Wasim Alamgir, Javaid Usman
Avoiding a mosquito bite can prevent a number of viral as well as parasitic diseases like Chikungunya, Dengue, Japanese encephalitis, Rift valley fever, Yellow fever, Zika, Malaria and Lymphatic Filariasis. Of all these infections, malaria has been our nemesis right from the dawn of history. However, it is Dengue which has established itself as the most successful arthropod-borne viral infection not only in Pakistan but globally.1
The first case of Dengue in Pakistan was reported in 1994 from Karachi, after which it went quiet for almost twelve years to return in the form of an epidemic in 2006, which again remained limited to Karachi. However, it spread to many other parts of the country in the next few years on endemic scales.
A person can get infected four times as the Dengue virus has four serotypes (DEN1, DEN2, DEN3 and DEN4) each of which confers monotypic immunity. It is now a recognized acute febrile illness of the monsoon season (July-September), when a drop temperature and increased humidity provide optimal conditions for this urban dwelling, dawn and dusk, vector mosquito, Aedes aegypti. This vector now seems to be defying these climatic conditions as patients continue to report to hospitals in the winter months as well.
The textbook diagnosis of Dengue looks simple; by detecting the virus either (by viral culture), its nucleic acid (by PCR), its components like the non-structural protein (NS-1), or the evidence of infection (IgM), or if none of these is available, then the surrogate markers like the typical bicytopenia showing reduced neutrophils and platelets are indicators of the disease. Similarly, the clinical diagnosis is not very difficult once the epidemic is established, due to its peculiar symptoms like retro-orbital pain and body aches , so severe as if the bones will break, hence the name ‘Break Bone’ fever.
Dengue is temporarily incapacitating but rarely fatal, and in Pakistan it has a case fatality rate around 0.4 per cent.2 This low fatality rate should not lead to complacency as every life is precious. A few fundamentals, however, need emphasis especially for the young doctors and the medical staff attending the patients of Dengue. Like many other infectious diseases, Dengue follows the principle of the “tip of the iceberg”. Majority of those infected with the virus, remain either asymptomatic or present with minimum symptoms including low grade fever. However, a small percentage of patients may proceed to the critical stage called the Dengue Haemmorhagic Fever (DHF)/Dengue Shock Syndrome (DSS) and warrant special attention. These are basically the manifestations of underlying plasma leakage and it is this cohort of patients that are at an increased risk of an adverse outcome.
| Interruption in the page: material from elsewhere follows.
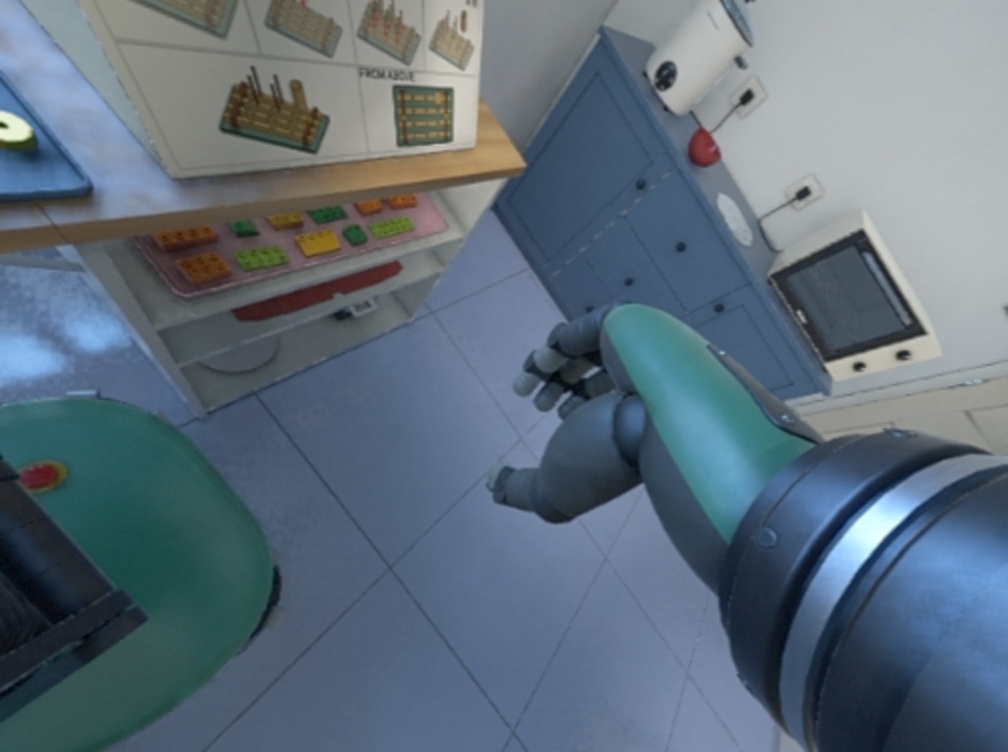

The parameter which helps in this situation is the packed cell volume (haematocrit), an increase of about 15% of which is a reliable indicator of internal dehydration. DHF/DSS occur as a result of a second exposure by a different serotype, and a still not completely understood phenomenon, known as the Antibody Dependent Enhancement (ADE).
Pakistan has barely recovered from the COVID19 pandemic, hit by the economic crisis and now unprecedented floods in Sindh and Baluchistan, where most parts are still inundated and are likely to be so for another several weeks, we are indeed in a very difficult situation. An estimated 6.4 million people require immediate assistance as around 1.96 million houses, 22,000 schools and 12,716 km of roads have been either destroyed or damaged in 81 districts.3 Ironically these two provinces have bulk of the country’s falciparum malaria cases, which is the most lethal form with severe complications like heavy parasitaemia, cerebral malaria, black water fever and chloroquine resistance.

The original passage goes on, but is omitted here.